Four special operations military men have been arrested (including a retired brigadier general), plus a Federal Police officer. Justice Moraes authorized the arrests, which would be deemed, legally speaking, a very peculiar situation, to say the least, in any legal system in the world (Brazil included). This is so because Moraes himself was also a target and a potential victim of the alleged crimes – and thus it seems only natural that he should not act in any role analogous to that of a Judge Rapporteur in a case which involves himself. And yet he is doing precisely that.
I wrote before about Moraes controversial methods and rulings in the context of his feud with Elon Musk. The very allegations about a conspiracy aiming to launch a coup d’etat including assassinating Moraes and Lula da Silva are not new at all. They go back to the storming of the Brazilian Congress on January 8, 2023, when a mob of rioters vandalized the Supreme Federal Court, and other government buildings. At the time President Lula was not in Brasilia (the capital city) and Bolsonaro in turn was in Orlando, Florida, where he had been even before the end of his term. He tried to meet with Trump then, to no avail. Most of the rioters, many of them angry elderly and pensioners not carrying guns, committed basically acts of vandalism, but they have been convicted as domestic terrorists under a new controversial definition of terrorism, and face up to 17 years in prison, like 67-year old Maria de Fátima Mendonça Jacinto Souza.
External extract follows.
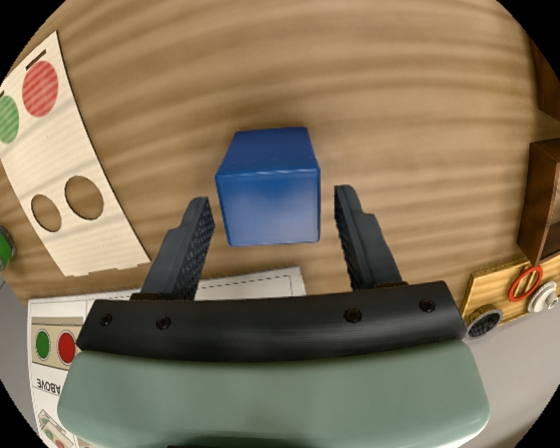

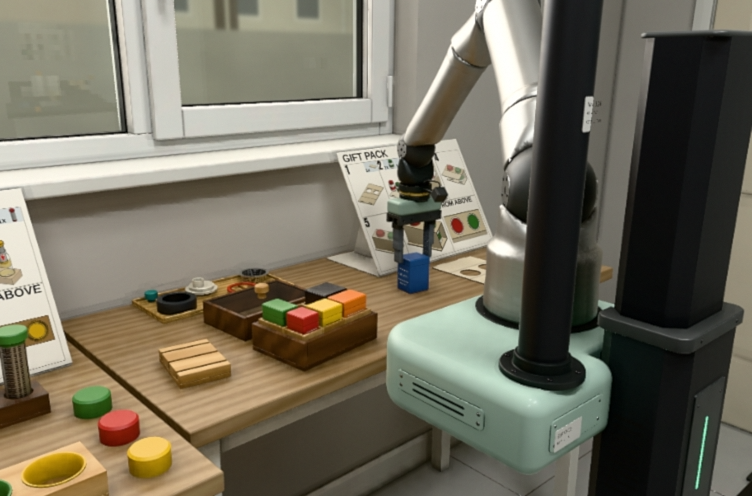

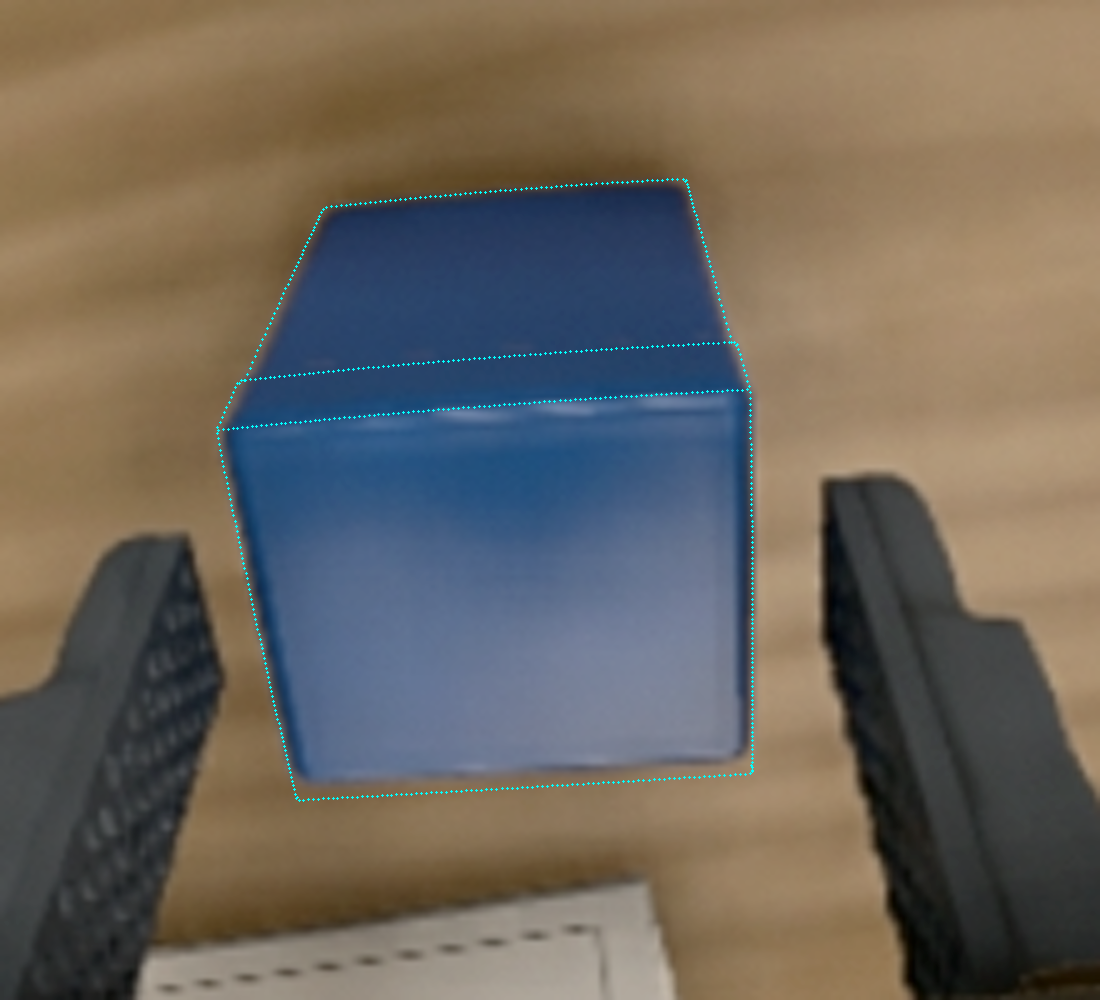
At the time, acting as the guardian of democracy, Justice Moraes took the most strict measures. I wrote before on how a New York Times piece detailed his excessive powers and abuses (even pertaining to many other cases).
In 4 January 2024, Moraes said in an interview that the storming of the Congress and the palaces was part of a large conspiracy, which included three plans or scenarios:
“The first one was that the Special Forces (of the Army) would arrest me on a Sunday and take me to the city of Goiânia. In the second one, they would dispose of [my] body on the way to Goiania. In that case, it wouldn’t really be an arrest, but a homicide… And in the third… after the coup, I should be arrested and hanged in Praça dos Três Poderes [“Three Branches Plaza” in Brasilia].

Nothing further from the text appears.